Un pragmatismo tan robusto y fértil resulta seductor. Permite que uno «se lleve bien con el propio trabajo». Hace que uno reconozca, con perspicacia, que todas las determinaciones del significado textual son probabilistas, que todas las afirmaciones críticas son en última instancia inciertas; pero para extraer confiados reaseguros del peso acumulativo -es decir, estadístico- del acuerdo histórico y de la persuasión práctica. Los ladridos y las ironías de la deconstrucción resuenan en la noche pero la caravana del «buen sentido» sigue su camino. Sé que esta práctica del consenso liberal satisface a la mayoría de los lectores. Sé que es el garante general de nuestras letras y de los afanes comunes del entendimiento. Sin embargo, la actual «crisis de sentido», la actual ecuación de texto y de pretexto, las aboliciones de la auctoritas, me parecen tan radicales como cuestionar una respuesta que no sea pragmática, estadística o profesional (como sucede en el proteccionismo de la Academia). Si merece la pena explorar la vía de las contraposturas, ésta será de un orden no menos radical que la de los anárquicos e incluso que la de los gramatólogos «terroristas» y los maestros de espejos. Las intimidaciones de rendición que nos llegan desde el nihilismo exigen una respuesta.

Quebrar ética y estética

La primera postura es alejarse de las autistas cámaras de resonancia de la deconstrucción, de la teoría y práctica de juegos que -éste es el meollo y el ingenium de la cosa- subvierten y alteran sus propias reglas en el curso o el juego. Se trata de una postura que reconoce su deuda con la triada kierkegaardiana de lo estético, lo ético y lo religioso. Pero recurrir a ciertos postulados o categorías éticas en relación con nuestras interpretaciones y valoraciones de la literatura y las artes es más viejo que Kierkegaard. La creencia de que la imaginación moral está relacionada con las imaginaciones crítica y analítica es, cuando menos, tan antigua como la poética de Aristóteles. Estas son, en sí mismas, tentativas de refutar la disociación platónica entre la estética y la ética. Una postura que se mueve en dirección a lo ético retorna la hermenéutica de Tomás de Aquino y de Dante y la estética de lo desinteresado en Kant (quien también es blanco obligado y representativo de la reciente deconstrucción). Ha sido, pienso, el abandono de este fundamento elevado y riguroso, en nombre del positivismo del siglo XIX y de la psicología secularizada del siglo xx, lo que ha generado mucha de la (intensamente estimulante) anarquía en la que ahora nos encontramos.
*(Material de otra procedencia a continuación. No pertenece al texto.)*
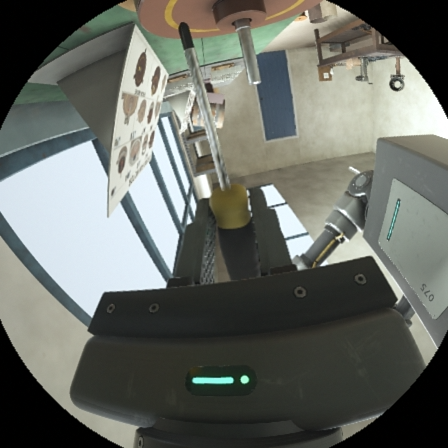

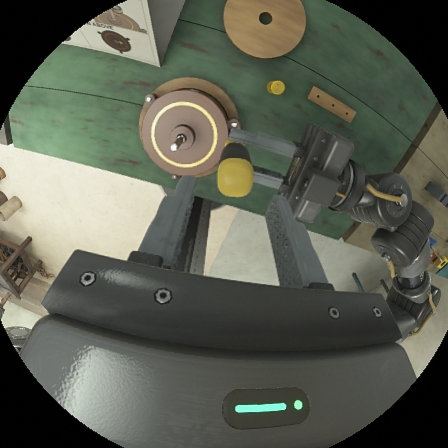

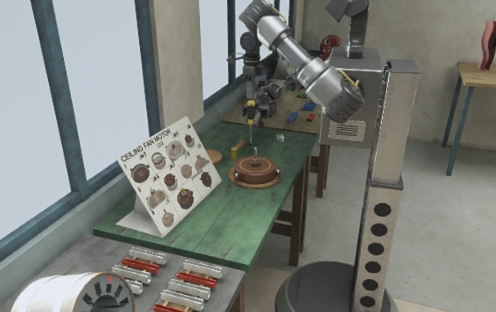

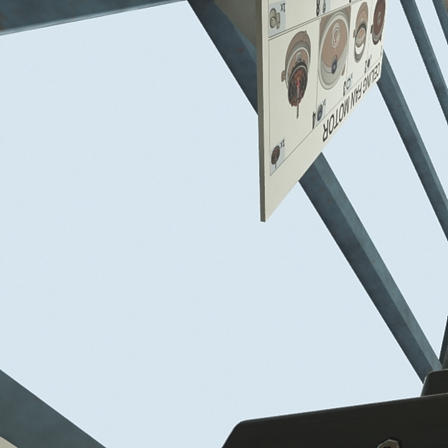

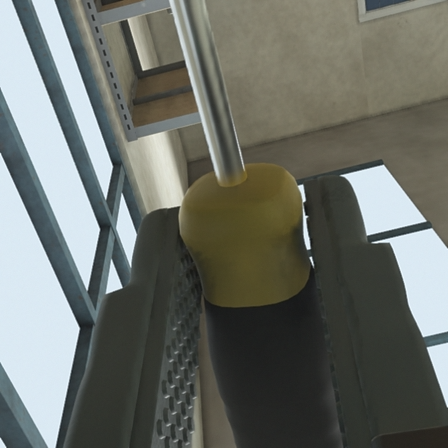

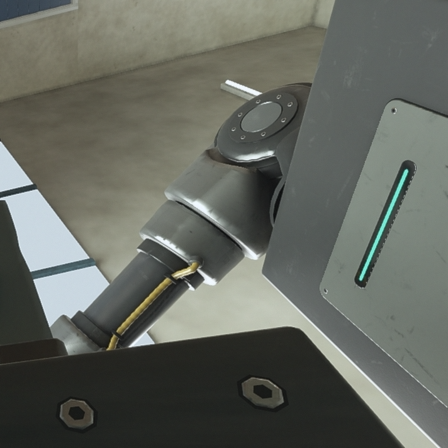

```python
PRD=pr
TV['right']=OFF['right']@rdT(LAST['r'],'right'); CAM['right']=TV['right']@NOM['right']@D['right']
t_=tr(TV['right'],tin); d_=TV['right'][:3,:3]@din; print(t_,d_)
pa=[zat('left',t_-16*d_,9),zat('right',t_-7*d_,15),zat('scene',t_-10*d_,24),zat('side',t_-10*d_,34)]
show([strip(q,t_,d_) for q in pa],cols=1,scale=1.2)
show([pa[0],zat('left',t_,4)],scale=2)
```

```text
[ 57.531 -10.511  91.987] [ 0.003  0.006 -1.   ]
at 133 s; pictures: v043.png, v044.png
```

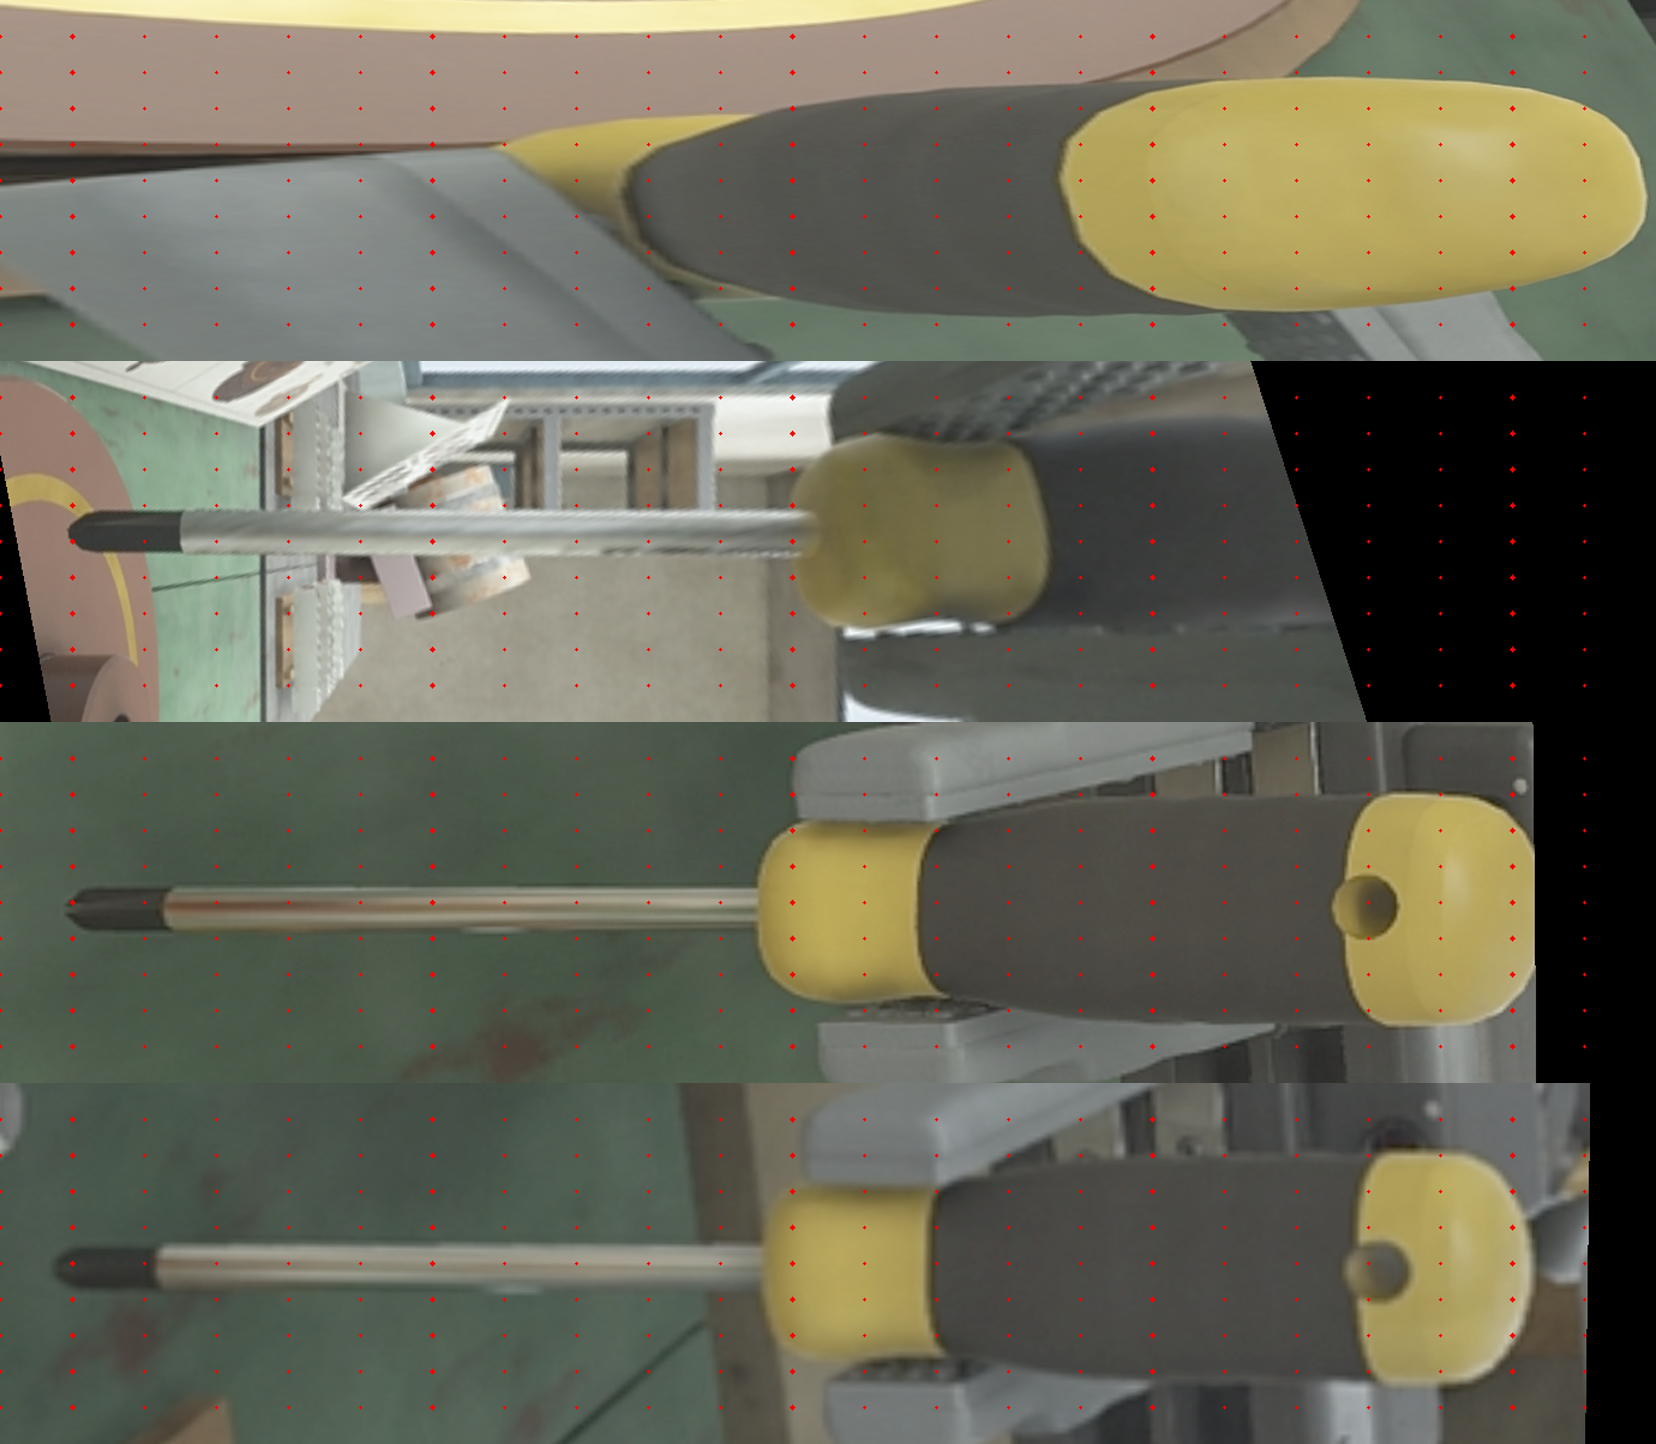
Tomo la inferencia ética para transmitir lo siguiente, para hacer que la siguiente advertencia sea moralmente, no lógica o empíricamente, evidente por sí misma: el poema es anterior al comentario. El texto primario va primero, y no sólo en e tiempo. No es un pre-texto, no es tan sólo la ocasión para un tratamiento exegético o metamórfico subsiguiente. Su prioridad es esencial, tiene necesidad y autosuficiencia ontológicas. La mayor de las críticas, el mayor de los comentarios, sea de un escritor, un pintor o un compositor acerca de su propia obra, es siempre accidental (la distinción cardinal de Aristóteles). Es dependiente, secundario, contingente. El poema encarna, toma cuerpo a través de una singular puesta en acto que es su raison d'etre. El texto secundario no contiene un imperativo de ser. Una vez más, las distinciones aristotélicas y tomistas entre la esencia y el accidente son esclarecedoras. El poema es, el comentario significa. El significado es un atributo del ser. Ambas fenomenologías son, dada la índole del caso, «textuales». Pero igualarlas y confundir sus respectivas textualidades es confundir poiesis, el acto de la creación, el convertir algo en un ser autónomo, con la ratio derivada, secundaria, de la interpretación o adaptación. (Sabemos que el violinista, por muy dotado que esté, por muy penetrante que sea, «interpreta» la sonata de Beethoven; no la compone. Para no arriesgar nuestro conocimiento de esta diferencia, efectivamente tenemos presente que el status existencial de una obra no ejecutada, un texto aún no leído, una pintura que aún no ha sido vista, es filosóficamente y psicológicamente problemático.)
De estos postulados intuitivos y éticos se deduce que la actual inflación de comentarios y críticas, las igualdades de peso y de fuerza que la deconstrucción asigna a los textos primarios y secundarios, son espurias. Representan aquella inversión del orden natural de valores e intereses que es característico de los períodos alejandrino y bizantino en la historia de las artes y del pensamiento. De ello se deduce también que la tesis propuesta por un líder académico de la nueva semántica -«Es más interesan- te leer a Derrida comentando a Rousseau que leer al propio Rousseau»- es una perversión no sólo del oficio de enseñante sino del sentido común, allí donde sentido común es una expresión lúcida y concentrada de la imaginación moral. Semejante perversión de los valores y de la práctica receptiva, por muy lúdica que sea, no sólo es destructiva y confusa per se sino que además es potencialmente corrosiva para las fuerzas de la creación, de la auténtica invención en la literatura y en las artes. La actual crisis de significado no parece coincidir con un conjuro de la enervación y la consternación profunda. Donde los gatos son soberanos, no se queman los tigres.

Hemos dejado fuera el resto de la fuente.